Я же принадлежу к той редкой категории населения, которая просто в восторге от московской подземки. В «час пик» я не езжу, а от конечных станций в спальные районы ходят милые автобусики «Автолайн», торговлю я только приветствую, купила детективчик и наслаждаюсь, пока поезд летит по тоннелям, что же касается булочек, блинчиков и кофе, так возможность испортить одежду подстерегает нас повсюду. Зато у метро есть одно огромное преимущество. Я могу там спокойно думать. Некоторые привыкли осуществлять данный процесс дома, за письменным столом или в кресле под торшером… Может, где и можно расслабиться, но только не у нас. Вот вчера, к примеру, только-только я легла на диван и сосредоточилась, как сначала влез Кирюшка с требованием пришить пуговицу, спустя пятнадцать минут влетел Сережка и заорал:

– Лампец-молодец, погладь рубашку, на завтра нужна белая.

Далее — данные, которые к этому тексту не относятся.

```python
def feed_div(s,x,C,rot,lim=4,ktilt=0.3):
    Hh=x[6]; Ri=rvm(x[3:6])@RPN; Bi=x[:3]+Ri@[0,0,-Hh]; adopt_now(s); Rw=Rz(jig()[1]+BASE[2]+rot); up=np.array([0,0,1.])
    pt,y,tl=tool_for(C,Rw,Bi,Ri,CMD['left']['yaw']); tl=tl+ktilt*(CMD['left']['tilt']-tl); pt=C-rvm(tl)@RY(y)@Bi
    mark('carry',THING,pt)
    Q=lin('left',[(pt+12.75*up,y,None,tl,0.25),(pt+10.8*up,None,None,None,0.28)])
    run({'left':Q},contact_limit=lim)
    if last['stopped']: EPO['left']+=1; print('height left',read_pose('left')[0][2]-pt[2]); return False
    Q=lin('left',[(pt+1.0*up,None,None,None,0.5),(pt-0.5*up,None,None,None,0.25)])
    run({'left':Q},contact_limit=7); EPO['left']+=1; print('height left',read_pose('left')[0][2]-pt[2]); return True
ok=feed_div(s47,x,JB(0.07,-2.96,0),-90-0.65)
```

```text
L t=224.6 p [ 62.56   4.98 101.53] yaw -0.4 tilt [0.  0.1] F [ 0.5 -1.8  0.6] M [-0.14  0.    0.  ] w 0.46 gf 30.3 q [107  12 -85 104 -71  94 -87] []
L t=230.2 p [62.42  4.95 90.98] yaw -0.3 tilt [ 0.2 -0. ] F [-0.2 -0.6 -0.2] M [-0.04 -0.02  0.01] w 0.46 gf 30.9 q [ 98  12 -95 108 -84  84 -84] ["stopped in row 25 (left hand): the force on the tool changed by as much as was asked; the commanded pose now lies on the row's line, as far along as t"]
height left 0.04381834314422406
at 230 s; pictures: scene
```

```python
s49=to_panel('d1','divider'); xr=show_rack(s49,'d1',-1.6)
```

Не успела я выключить утюг, как собаки запросились на улицу. Только приволокла стаю домой, подала голос Юлечка:

– Лампушечка, помоги помыться, одной с загипсованной ногой никак.

– Попроси муженька, – попыталась я отвертеться.

– А он заснул!

Пришлось идти в ванную, заворачивать Юлину «костяную» ногу в клеенку и старательно тереть ей спинку под неумолчные стоны девушки:

– Ой, ой, осторожнее, не повреди гипс!

Не успела я вымыть ванну, как принеслась с работы Катя, и все за компанию с ней поужинали второй раз. Словом, к половине одиннадцатого вечера я осталась одна на один с Монбланом из грязной, омерзительно жирной посуды. Правда, мне предложили помощь. Сначала Юля пробормотала:

– Бедная Лампуша, не могу помыть тарелки, нога к вечеру разболелась, оставь, утром уберу.

Следом выступил Кирюшка:

– Лампочка, ты не хочешь, чтобы я тебе помог?

– Не хочу!!!

– И чего злиться, – возмутился Кирка, – я от всей души предложил.

Но самую коронную фразу произнес успевший проснуться Сережка.

– Лампец, – пробормотал парень, отчаянно зевая, – бедный Лампипудель, устала небось, брось посуду, отдохни…

Вы думаете, он сказал дальше: «Я домою за тебя?» Вот и не угадали.

– Отдохни, Лампушечка, нельзя так уставать, ЗАВТРА ВЫМОЕШЬ!

От злости я вылила в раковину почти всю бутылочку «Ферри» и потом полчаса гоняла обильную пену.

Наконец около двенадцати, когда все дела оказались переделаны, я плюхнулась на диван, вытянула ноги и… В ту же секунду в комнату влетела Катя. Глаза ее горели хищным огнем.

– Не спишь? – поинтересовалась она и сообщила: – Слушай, я придумала совсем новый подход к операции на щитовидной железе!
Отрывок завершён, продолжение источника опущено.